Наиболее интересное описание последнего дня в лагере Шмидта принадлежит Боброву: «Вечером (12 апреля. — В. К.)оставшиеся в лагере поужинали, составили план действий на следующий день и отобрали имущество, которое считали необходимым взять с собой. С Погосовым я договорился, что даст к четырем часам утра условный сигнал о состоянии аэродрома и возможности приема самолета, и он отправился к себе на аэродром. В лагере нас осталось пятеро. Загорский погрузил нарты, приготовил их к отправке утром и улегся спать во «дворце матросов». Я и Владимир Иванович поднялись на вышку. Долго, задрав голову, мы наблюдали за облаками и силились определить, какая будет завтра погода…
… Я обратился к Воронину с вопросом:
— Как, Владимир Иванович, какую погоду можно ожидать назавтра?
И получил исчерпывающий ответ:
— А вот завтра увидим.
Из этого ответа и хмурого вида капитана я сделал вывод, что хорошего ожидать не приходится…
Когда пришли в лагерь, какая-то необъяснимая радость и веселье напали на нас, и мы в пустом лагере пустились в пляс.

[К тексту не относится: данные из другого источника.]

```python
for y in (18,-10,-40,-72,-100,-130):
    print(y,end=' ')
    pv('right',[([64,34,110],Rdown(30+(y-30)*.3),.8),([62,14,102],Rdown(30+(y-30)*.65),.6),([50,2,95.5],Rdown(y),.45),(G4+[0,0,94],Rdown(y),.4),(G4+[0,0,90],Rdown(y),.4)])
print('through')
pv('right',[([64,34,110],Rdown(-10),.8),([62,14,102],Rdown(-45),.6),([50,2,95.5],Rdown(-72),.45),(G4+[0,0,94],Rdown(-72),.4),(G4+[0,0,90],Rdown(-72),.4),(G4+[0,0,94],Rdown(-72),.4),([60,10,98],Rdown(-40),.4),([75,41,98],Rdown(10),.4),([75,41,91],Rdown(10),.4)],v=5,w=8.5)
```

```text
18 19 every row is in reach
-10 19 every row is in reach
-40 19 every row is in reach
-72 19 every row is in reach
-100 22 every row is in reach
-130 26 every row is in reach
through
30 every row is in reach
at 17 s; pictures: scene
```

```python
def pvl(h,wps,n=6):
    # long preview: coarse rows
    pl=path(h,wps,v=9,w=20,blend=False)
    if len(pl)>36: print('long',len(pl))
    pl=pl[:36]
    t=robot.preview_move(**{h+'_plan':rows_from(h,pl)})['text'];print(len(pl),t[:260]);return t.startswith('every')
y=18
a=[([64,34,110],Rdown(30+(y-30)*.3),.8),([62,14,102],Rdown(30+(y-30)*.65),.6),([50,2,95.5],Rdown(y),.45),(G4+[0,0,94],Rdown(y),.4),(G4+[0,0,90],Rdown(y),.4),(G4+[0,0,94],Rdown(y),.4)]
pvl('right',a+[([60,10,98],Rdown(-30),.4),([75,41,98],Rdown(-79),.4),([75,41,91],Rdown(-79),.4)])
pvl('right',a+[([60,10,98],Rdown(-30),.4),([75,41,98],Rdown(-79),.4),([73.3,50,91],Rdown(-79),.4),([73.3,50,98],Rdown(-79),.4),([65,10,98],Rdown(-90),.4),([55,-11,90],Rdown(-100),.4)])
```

Картина, очевидно, со стороны была жуткая; два уже не совсем молодых человека (в общей сложности нам около сотни лет) пустились откалывать «трепака», потом обнялись и расцеловались. И только тут я увидал удивленную физиономию Кренкеля, который оказался свидетелем этой непонятной для него сцены. Я убедил Кренкеля, что мы нормальны и просто дали отдушину нашим чувствам. Тут же Владимир Иванович взял с меня слово не разглашать эту неожиданную и непонятную сцену… Когда все улеглись спать, мне вздумалось пройтись. Мрачную картину представлял наш лагерь. Он замер. Нет света ни в одной из палаток. Не дымятся камельки. Двери большинства палаток открыты. Над всем царит тишина… С нетерпением мы ждали условленного часа и вылета Водопьянова… Прошли установленные 45–50 минут, а его нет… На пути к нам между Ванкаремом и лагерем образовалась масса разводий и майн, которые сбили Водопьянова с пути. Он принял испарения за наш дымовой сигнал, отклонился в сторону, поискал нас, не нашел и решил вернуться. Мы очень обрадовались, когда узнали, что он очень благополучно сел. Товарищ Петров, председатель чрезвычайной «тройки», сообщил о подготовке вылета к нам целой эскадрильи из трех самолетов. Как выяснилось потом, эта тройка была снабжена остатками бензина, и если бы они и на этот раз не нашли нас, то летные операции пришлось бы отложить на очень долгое время… К счастью нашему, на этот раз в точно установленное время появился сначала Водопьянов, а затем Молоков с Каманиным… Убедившись, что все самолеты сели благополучно, мы, как было условлено с Ванкаремом, сообщили им об этом. Затем я послал телеграмму правительству о том, что мы последние покидаем лагерь…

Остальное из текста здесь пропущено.